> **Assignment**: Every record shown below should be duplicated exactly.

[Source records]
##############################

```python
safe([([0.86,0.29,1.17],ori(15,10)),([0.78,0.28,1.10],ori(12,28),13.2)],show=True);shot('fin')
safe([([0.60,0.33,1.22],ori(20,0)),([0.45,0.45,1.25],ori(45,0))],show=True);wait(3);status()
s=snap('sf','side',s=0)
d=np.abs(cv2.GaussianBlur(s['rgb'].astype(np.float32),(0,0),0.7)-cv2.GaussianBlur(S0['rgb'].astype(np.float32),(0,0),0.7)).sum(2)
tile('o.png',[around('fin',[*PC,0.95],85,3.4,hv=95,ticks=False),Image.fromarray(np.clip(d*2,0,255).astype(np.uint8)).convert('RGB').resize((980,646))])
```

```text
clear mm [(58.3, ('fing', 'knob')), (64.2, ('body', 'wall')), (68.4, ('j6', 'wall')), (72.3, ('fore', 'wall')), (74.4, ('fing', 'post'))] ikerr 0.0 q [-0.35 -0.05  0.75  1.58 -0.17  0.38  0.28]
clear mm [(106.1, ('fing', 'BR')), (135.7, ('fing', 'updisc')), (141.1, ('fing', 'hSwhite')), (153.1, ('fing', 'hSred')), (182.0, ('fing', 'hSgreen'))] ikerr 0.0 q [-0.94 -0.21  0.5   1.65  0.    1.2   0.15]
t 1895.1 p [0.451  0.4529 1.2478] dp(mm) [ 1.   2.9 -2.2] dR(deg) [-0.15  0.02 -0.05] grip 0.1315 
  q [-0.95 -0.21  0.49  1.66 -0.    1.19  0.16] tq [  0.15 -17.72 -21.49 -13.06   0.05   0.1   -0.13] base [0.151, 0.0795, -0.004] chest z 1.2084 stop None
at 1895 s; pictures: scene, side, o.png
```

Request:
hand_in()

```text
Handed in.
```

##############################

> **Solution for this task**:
```python
safe([([0.86,0.29,1.17],ori(15,10)),([0.78,0.28,1.10],ori(12,28),13.2)],show=True);shot('fin')
safe([([0.60,0.33,1.22],ori(20,0)),([0.45,0.45,1.25],ori(45,0))],show=True);wait(3);status()
s=snap('sf','side',s=0)
d=np.abs(cv2.GaussianBlur(s['rgb'].astype(np.float32),(0,0),0.7)-cv2.GaussianBlur(S0['rgb'].astype(np.float32),(0,0),0.7)).sum(2)
tile('o.png',[around('fin',[*PC,0.95],85,3.4,hv=95,ticks=False),Image.fromarray(np.clip(d*2,0,255).astype(np.uint8)).convert('RGB').resize((980,646))])
```

```text
clear mm [(58.3, ('fing', 'knob')), (64.2, ('body', 'wall')), (68.4, ('j6', 'wall')), (72.3, ('fore', 'wall')), (74.4, ('fing', 'post'))] ikerr 0.0 q [-0.35 -0.05  0.75  1.58 -0.17  0.38  0.28]
clear mm [(106.1, ('fing', 'BR')), (135.7, ('fing', 'updisc')), (141.1, ('fing', 'hSwhite')), (153.1, ('fing', 'hSred')), (182.0, ('fing', 'hSgreen'))] ikerr 0.0 q [-0.94 -0.21  0.5   1.65  0.    1.2   0.15]
t 1895.1 p [0.451  0.4529 1.2478] dp(mm) [ 1.   2.9 -2.2] dR(deg) [-0.15  0.02 -0.05] grip 0.1315 
  q [-0.95 -0.21  0.49  1.66 -0.    1.19  0.16] tq [  0.15 -17.72 -21.49 -13.06   0.05   0.1   -0.13] base [0.151, 0.0795, -0.004] chest z 1.2084 stop None
at 1895 s; pictures: scene, side, o.png
```

Request:
hand_in()

```text
Handed in.
```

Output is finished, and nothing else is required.